Sony v. Hotz: mismatched serial numbers and sealed manuals [Ars Technica]


  • Is this article actually correct in stating that Hotz resides in Northern California?

    I thought the whole argument about jurisdiction was that Sony wanted to hold the case in California when Hotz lived on the other side of the country. If he already lived in the preferred jurisdiction, then none of this would have been necessary, right?

    • Apparently neither does Sony. I think the guys a real dumbass but has he really done anything horrible worth all of this effort? Hell no. This has turned into a witch hunt and an chest thumping ego session by Sony that they likely won’t win. But it isn’t helping the kids outright lying now…

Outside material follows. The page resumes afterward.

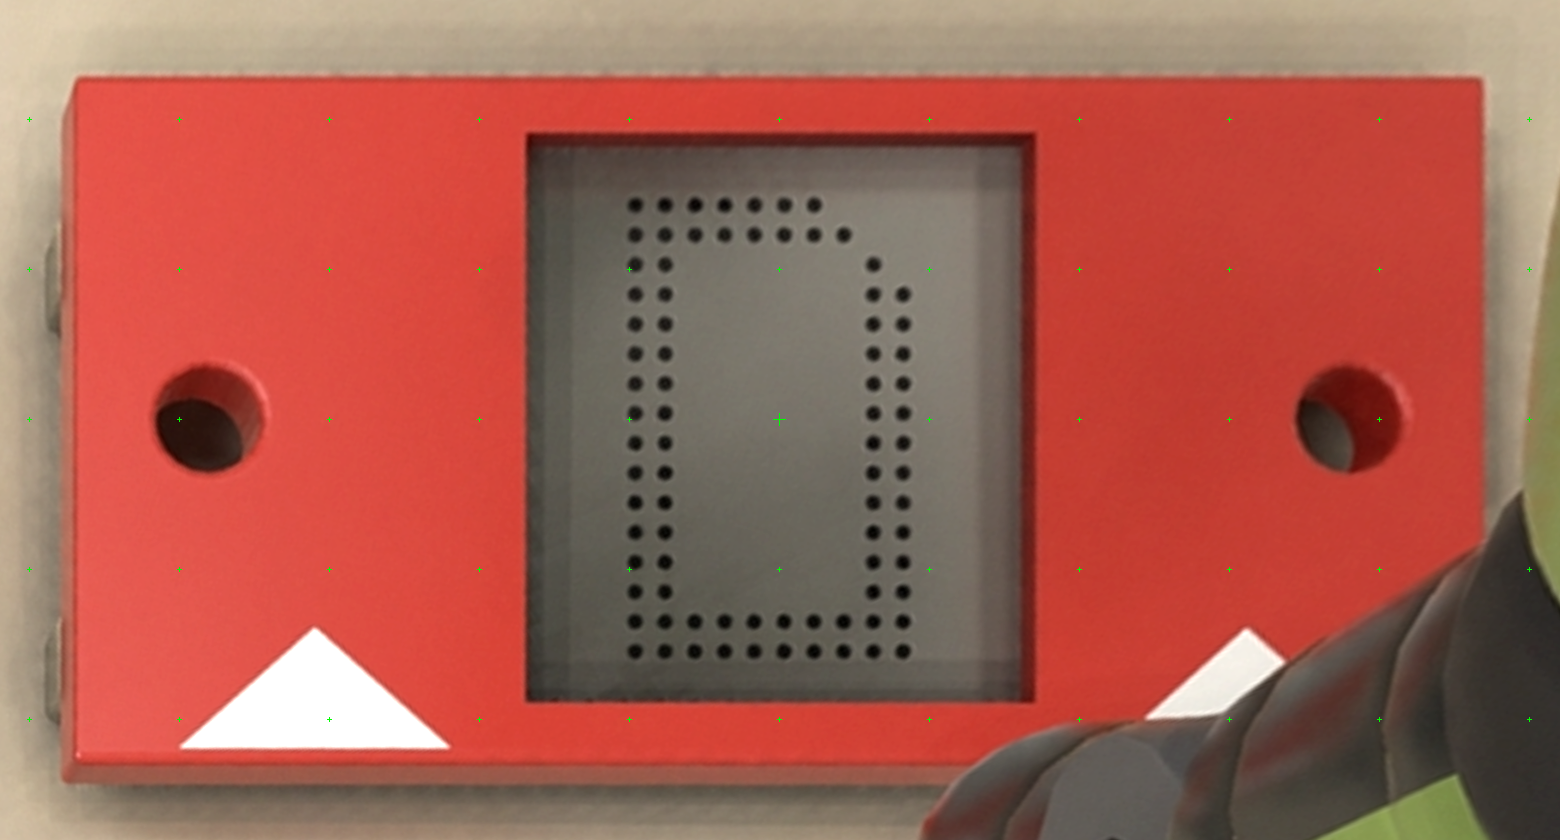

      • ah, he has actually. The guy has given the (as he puts it) “front door keys” to the PS3 so that the unpirated machine is now able to pay pirated games and Sony have lost the one thing that majes them money: the games, since they lose money on the consoles themselves. And why did Hotz do this? So he can play homebrew? If the bastard is that desperate to play Super Mario Bros on something other than the SNES, he can do it on his PC, where he didn’t agree to a legal document saying he wouldn’t do what he’s done! I hope Sony destroy him.

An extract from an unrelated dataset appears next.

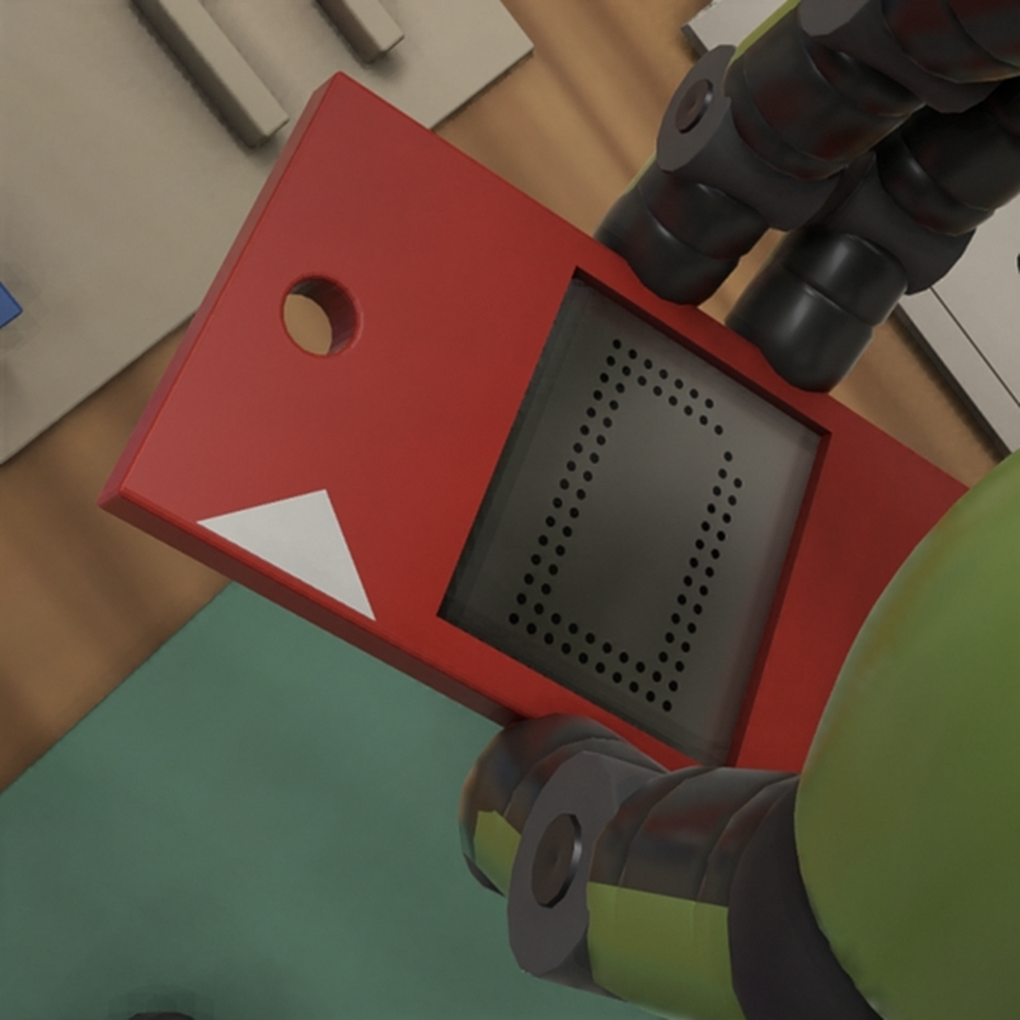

  • How can a person with even a remote interest in PS3 not know about Sony America?

    I do not own a PS3, I have a 360 and can’t justify a PS3. If offered one I would accept it but. And yet I know of Sony America, heck how can a person interested in video games not check out E3 and not know about Sony America?

      • Of course it is! However, it certainly is a valid (if underhanded) play to go ahead with from a legal standpoint.

        If it is true that the console boxes and the visible aspects of the consoles only mention Sony Japan, Sony doesn’t have a LEGAL foot to stand on (in regards to their current angle of establishing jurisdiction in California). They might have a slim chance of getting him with the Playstation Network’s Terms of Service if he did indeed sign up for an account, but those things are flimsy at best from a legal standpoint, so it isn’t a guaranteed option.

        Is Hotz’s lawyers’ tactics underhanded and immoral? Sure. But that’s law for you. A lawyer’s job is to get the most positive result they can for their client within the boundaries of the law, even if it means utilising loopholes and holding up or halting proceedings via tactics like these. I certainly don’t like it myself, but that’s the way the system works.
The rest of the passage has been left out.